The Indonesian stock market, represented by the IDX Composite index, has demonstrated a resilient performance in recent periods, driven by a confluence of domestic and global factors. Domestically, the government's commitment to economic reforms, including infrastructure development and efforts to attract foreign direct investment, has provided a foundational layer of optimism. The ongoing consumption growth, supported by a young and expanding population, continues to be a significant engine for corporate earnings. Furthermore, the banking sector, a substantial component of the index, has shown stability and profitability, reflecting a healthy financial system. While global economic uncertainties, such as inflation and interest rate adjustments in major economies, pose external headwinds, the domestic economy's relative strength and inherent growth potential have helped to buffer these impacts on the IDX Composite.


Looking ahead, the financial outlook for the IDX Composite remains largely positive, albeit with nuanced considerations. The anticipated continuation of accommodative monetary policies within Indonesia, coupled with prudent fiscal management, is expected to foster a favorable investment environment. Sectors poised for significant growth include digital economy players, renewable energy companies, and those benefiting from the commodity upswing. Corporate earnings are projected to maintain their upward trajectory, driven by continued domestic demand and potential improvements in global trade dynamics. The government's focus on downstreaming of natural resources and the development of the electric vehicle ecosystem also present compelling long-term growth narratives for various listed entities, which will undoubtedly influence the broader index performance.


However, the IDX Composite is not without its inherent risks and potential challenges. Geopolitical tensions globally could disrupt supply chains and dampen investor sentiment, impacting trade volumes and commodity prices. A sharper-than-anticipated slowdown in the global economy, or persistent high inflation leading to more aggressive monetary tightening by major central banks, could trigger capital outflows from emerging markets, including Indonesia. Domestically, any policy uncertainties or delays in the implementation of promised structural reforms could erode investor confidence. Furthermore, increased competition and regulatory shifts within specific sectors could present challenges for individual companies, thereby influencing their contribution to the index. The potential for unforeseen domestic events, such as natural disasters or political instability, also remains a factor to monitor.


The forecast for the IDX Composite index, based on current trends and anticipated economic conditions, leans towards a positive trajectory.
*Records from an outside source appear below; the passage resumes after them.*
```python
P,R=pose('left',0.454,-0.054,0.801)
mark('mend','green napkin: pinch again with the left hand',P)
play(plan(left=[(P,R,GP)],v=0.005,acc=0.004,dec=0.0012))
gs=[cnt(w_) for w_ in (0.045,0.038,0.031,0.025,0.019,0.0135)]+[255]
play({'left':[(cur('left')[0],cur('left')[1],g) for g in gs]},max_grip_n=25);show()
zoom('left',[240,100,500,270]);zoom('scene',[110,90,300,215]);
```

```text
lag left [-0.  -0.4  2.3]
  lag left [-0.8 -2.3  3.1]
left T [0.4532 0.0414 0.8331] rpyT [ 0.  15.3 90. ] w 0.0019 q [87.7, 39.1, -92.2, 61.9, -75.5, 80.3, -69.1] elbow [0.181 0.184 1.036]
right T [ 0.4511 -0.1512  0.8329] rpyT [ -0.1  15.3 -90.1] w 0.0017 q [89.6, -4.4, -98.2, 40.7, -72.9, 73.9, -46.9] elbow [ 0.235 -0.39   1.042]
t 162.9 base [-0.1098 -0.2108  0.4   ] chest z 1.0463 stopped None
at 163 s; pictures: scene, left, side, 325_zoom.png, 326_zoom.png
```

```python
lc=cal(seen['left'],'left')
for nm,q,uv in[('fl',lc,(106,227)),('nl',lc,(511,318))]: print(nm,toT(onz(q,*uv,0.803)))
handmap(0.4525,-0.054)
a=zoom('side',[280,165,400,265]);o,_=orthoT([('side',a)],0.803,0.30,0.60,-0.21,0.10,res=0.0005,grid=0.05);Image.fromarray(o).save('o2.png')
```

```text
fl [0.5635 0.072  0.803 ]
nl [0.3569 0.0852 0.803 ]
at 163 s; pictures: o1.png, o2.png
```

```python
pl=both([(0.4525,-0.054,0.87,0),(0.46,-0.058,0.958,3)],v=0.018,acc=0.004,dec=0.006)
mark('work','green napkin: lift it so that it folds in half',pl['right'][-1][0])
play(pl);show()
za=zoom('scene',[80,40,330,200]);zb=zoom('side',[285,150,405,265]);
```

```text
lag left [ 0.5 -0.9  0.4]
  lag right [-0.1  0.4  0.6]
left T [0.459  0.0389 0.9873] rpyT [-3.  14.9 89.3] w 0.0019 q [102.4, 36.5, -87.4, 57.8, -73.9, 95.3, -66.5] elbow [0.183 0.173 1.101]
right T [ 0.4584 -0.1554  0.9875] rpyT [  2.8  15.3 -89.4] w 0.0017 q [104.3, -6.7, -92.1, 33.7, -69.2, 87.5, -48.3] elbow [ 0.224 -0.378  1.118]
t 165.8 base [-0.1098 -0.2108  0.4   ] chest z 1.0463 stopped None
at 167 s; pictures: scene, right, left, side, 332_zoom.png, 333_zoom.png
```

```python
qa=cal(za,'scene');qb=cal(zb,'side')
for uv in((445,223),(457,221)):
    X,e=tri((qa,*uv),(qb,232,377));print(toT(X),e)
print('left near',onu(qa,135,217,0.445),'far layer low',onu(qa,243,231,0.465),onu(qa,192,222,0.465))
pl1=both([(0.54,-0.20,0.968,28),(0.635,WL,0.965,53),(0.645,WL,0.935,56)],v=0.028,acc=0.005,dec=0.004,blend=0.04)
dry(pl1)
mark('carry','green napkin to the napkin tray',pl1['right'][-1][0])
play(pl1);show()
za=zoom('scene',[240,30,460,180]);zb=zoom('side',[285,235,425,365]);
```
We anticipate continued upward momentum, supported by robust domestic demand and a gradually improving global economic outlook. The government's proactive economic agenda and the inherent growth potential of the Indonesian economy are key drivers for this optimistic outlook. The primary risks to this positive prediction include a prolonged global economic downturn, significant disruptions to international trade, and a sudden reversal in capital flows driven by external monetary policy shifts. Any significant domestic policy missteps or an escalation of geopolitical conflicts could also pose substantial downside risks to the IDX Composite's performance.



Rating Short-Term Long-Term Senior
OutlookB3Baa2
Income StatementBa2Baa2
Balance SheetB1Ba1
Leverage RatiosCBaa2
Cash FlowCaa2B2
Rates of Return and ProfitabilityCaa2Baa2

*An aggregate rating for an index summarizes the overall sentiment towards the companies it includes. This rating is calculated by considering individual ratings assigned to each stock within the index. By taking an average of these ratings, weighted by each stock's importance in the index, a single score is generated. This aggregate rating offers a simplified view of how the index's performance is generally perceived.